A mudança no comportamento foi fundamental para seu organismo começasse a reagir e os danos fossem minimizados. Separados em pequenos potes de plástico, as cartelas de remédios, agora, são distribuídas por horário para facilitar a ingestão correta das doses. Mais do que consciência, porém, o acompanhamento quase que diário de agentes comunitários de saúde (ACS) foi determinante para a boa adesão e continuidade ao tratamento medicamentoso. Isso porque a visita da agente responsável pela região trouxe organização e informação à paciente e à sua cuidadora.
Esta modificação não é um caso isolado e acaba de ser comprovada, ainda que indiretamente, por uma pesquisa realizada em Cambé (Norte). O levantamento faz parte de um projeto sobre Doenças Cardiovasculares no Estado do Paraná, o Vigicardio - estudo do programa de pós-graduação em Saúde Coletiva do Centro de Ciências da Saúde (CCS) da Universidade Estadual de Londrina (UEL).
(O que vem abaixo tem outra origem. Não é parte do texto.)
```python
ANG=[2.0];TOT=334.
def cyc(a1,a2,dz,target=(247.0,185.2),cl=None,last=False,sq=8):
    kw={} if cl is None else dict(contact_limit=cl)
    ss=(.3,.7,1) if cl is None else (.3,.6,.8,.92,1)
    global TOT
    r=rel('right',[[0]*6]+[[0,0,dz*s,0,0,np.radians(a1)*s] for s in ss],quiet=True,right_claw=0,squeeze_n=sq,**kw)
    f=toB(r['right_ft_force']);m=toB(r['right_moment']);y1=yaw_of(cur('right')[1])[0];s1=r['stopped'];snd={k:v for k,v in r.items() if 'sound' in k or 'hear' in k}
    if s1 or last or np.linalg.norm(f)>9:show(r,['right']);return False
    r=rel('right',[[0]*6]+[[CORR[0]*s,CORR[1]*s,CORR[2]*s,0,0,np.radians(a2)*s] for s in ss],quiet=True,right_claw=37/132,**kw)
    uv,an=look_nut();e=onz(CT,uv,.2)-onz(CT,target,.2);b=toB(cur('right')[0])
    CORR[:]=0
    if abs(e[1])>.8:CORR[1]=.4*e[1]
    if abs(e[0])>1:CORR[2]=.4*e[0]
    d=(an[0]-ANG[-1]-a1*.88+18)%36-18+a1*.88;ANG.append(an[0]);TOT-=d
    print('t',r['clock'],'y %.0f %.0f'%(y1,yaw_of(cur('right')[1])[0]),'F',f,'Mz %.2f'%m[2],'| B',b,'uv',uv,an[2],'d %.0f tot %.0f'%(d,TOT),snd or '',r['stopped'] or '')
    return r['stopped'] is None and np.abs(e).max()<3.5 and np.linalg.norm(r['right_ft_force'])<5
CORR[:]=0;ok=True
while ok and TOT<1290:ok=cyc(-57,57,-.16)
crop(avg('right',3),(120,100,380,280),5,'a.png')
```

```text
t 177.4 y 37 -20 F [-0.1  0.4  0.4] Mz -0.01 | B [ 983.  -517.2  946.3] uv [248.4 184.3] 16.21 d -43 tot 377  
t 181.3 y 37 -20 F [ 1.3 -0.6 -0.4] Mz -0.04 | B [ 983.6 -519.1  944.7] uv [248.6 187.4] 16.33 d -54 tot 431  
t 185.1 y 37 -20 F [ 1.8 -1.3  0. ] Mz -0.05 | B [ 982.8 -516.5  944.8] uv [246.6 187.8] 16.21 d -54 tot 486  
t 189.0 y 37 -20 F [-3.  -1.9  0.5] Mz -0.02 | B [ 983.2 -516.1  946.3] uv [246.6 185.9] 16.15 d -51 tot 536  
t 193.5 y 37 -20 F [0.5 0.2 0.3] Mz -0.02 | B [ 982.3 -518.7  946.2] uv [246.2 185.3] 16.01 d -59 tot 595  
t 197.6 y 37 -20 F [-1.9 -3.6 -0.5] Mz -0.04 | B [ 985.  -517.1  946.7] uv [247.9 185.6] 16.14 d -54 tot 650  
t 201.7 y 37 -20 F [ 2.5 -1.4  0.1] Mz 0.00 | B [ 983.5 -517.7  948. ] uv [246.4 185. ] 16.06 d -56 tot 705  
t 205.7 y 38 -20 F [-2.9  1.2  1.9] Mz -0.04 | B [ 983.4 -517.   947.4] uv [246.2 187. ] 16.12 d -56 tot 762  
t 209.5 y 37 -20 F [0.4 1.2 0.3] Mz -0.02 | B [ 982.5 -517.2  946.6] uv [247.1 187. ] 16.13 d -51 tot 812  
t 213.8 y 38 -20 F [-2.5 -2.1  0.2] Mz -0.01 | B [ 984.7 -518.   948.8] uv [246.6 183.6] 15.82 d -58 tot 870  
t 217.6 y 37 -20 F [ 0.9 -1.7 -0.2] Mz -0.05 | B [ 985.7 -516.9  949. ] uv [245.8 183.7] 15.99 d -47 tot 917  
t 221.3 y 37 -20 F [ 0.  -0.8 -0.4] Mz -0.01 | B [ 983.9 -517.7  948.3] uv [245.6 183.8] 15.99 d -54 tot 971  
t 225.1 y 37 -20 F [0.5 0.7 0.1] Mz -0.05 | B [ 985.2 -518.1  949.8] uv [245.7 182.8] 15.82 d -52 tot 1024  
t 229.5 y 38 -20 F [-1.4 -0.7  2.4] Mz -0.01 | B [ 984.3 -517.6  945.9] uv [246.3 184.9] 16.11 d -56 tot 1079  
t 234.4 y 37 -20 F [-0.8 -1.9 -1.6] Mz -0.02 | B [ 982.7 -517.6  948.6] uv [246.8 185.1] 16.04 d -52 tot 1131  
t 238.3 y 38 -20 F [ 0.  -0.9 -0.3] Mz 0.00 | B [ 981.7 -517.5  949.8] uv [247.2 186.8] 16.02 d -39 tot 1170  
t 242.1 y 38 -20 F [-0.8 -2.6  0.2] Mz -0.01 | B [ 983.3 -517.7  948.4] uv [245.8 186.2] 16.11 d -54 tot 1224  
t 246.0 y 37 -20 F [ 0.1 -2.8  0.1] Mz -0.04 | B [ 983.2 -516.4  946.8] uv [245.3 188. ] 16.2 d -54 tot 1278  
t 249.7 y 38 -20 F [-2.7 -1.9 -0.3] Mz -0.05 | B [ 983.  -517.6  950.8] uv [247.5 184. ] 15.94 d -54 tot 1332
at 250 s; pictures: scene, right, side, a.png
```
O projeto visa entender como as pessoas estão do ponto de vista das doenças cardiovasculares que, por sua vez, ainda representam a principal causa de morte no Brasil e o principal fator de despesas do Sistema Único de Saúde (SUS). ''Até agora, já sabemos quem são os vulneráveis para as doenças, pois é um grupo o qual conhecemos os fatores de risco que estão ligados ao comportamento, como tabagismo e obesidade, e que são passíveis de prevenção. Pretendíamos com essa pesquisa saber como são essas pessoas'', explica o professor do Departamento de Clínica Médica do CCS, Marcos Cabrera, orientador da pesquisa.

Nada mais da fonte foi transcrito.